Adesso, quasi vent’anni dopo, a Salinagrande Stefano Terranova è di nuovo bis e a capo dopo che in questi 19 anni si è completamente dedicato al ripristino della sua salina dopo l’alluvione del 2003. E adesso che era tutto perfetto, è successo di nuovo. Solo che allora aveva 30 anni – ha ricordato in un post sui sociale – adesso ne ha 50 “ed i soldi sono finiti”. Ed a distanza di 4 mesi non c’è stata alcuna dichiarazione di “calamità naturale” da parte della Regione, il che avrebbe fatto partire i ristori, ma solo lo stato di crisi che ha permesso di fare alcuni interventi come la pulizia del torrente Verderame nel punto in cui ha tracimato.

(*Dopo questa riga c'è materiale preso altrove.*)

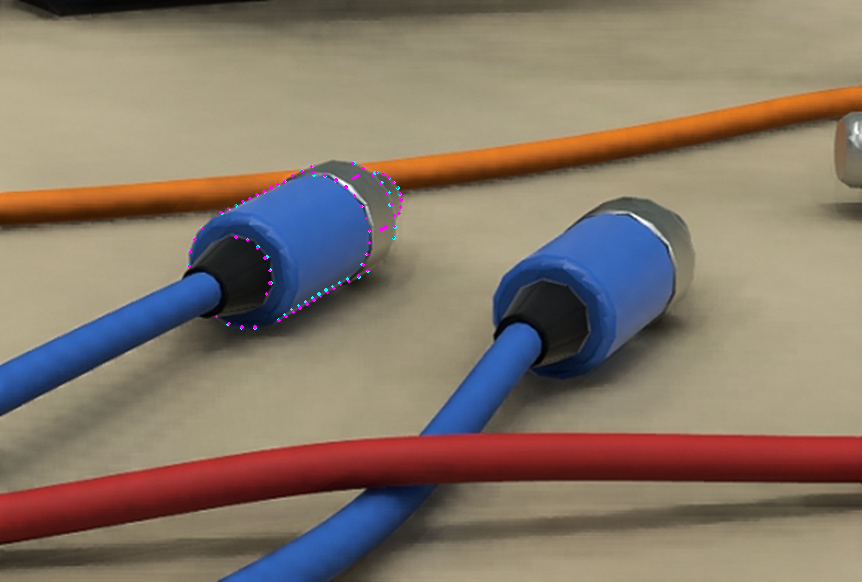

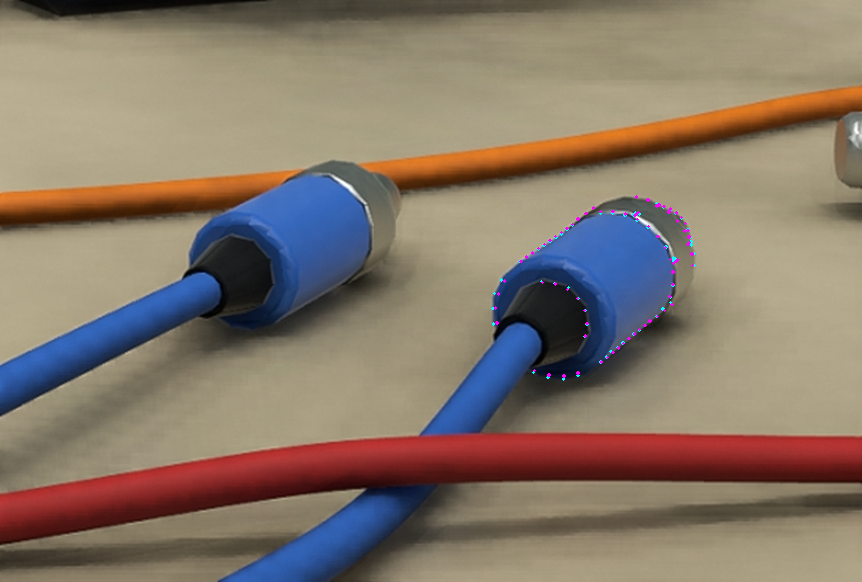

Una manutenzione che, come rimarcato dallo stesso Terranova, andava fatta prima, come intervento ordinario e non come un fatto straordinario dopo che ci sono stati ingenti danni. “Hanno messo la toppa nella barca dopo che è affondata – ha tuonato Terranova – dopo che le persone hanno perso tutto a seguito del disastro del 13 ottobre 2022. Invece di eseguire le manutenzioni ordinarie del canale Verderame in questi anni passati – ha continuato – hanno utilizzato i soldi, che potevano essere tranquillamente utilizzati per i ristori della popolazione e delle aziende che hanno avuto danni, per fare quello che non hanno fatto in questi 19 anni”.

Terranova ha quindi ricordato la visita del presidente della Regione Schifani del 15 ottobre 2022 assieme al capo della Protezione Civile Salvo Cocina e tutte le altri grandi cariche politiche e istituzionali, che sono state nella salina Salinagrande a rendersi conto dell’accaduto. Sembrava che tutti avessero capito la gravità della situazione. Ma quattro mesi dopo Stefano Terranova ha constatato come, purtroppo, a tutte le rassicurazioni fatte non sono seguiti dai fatti”.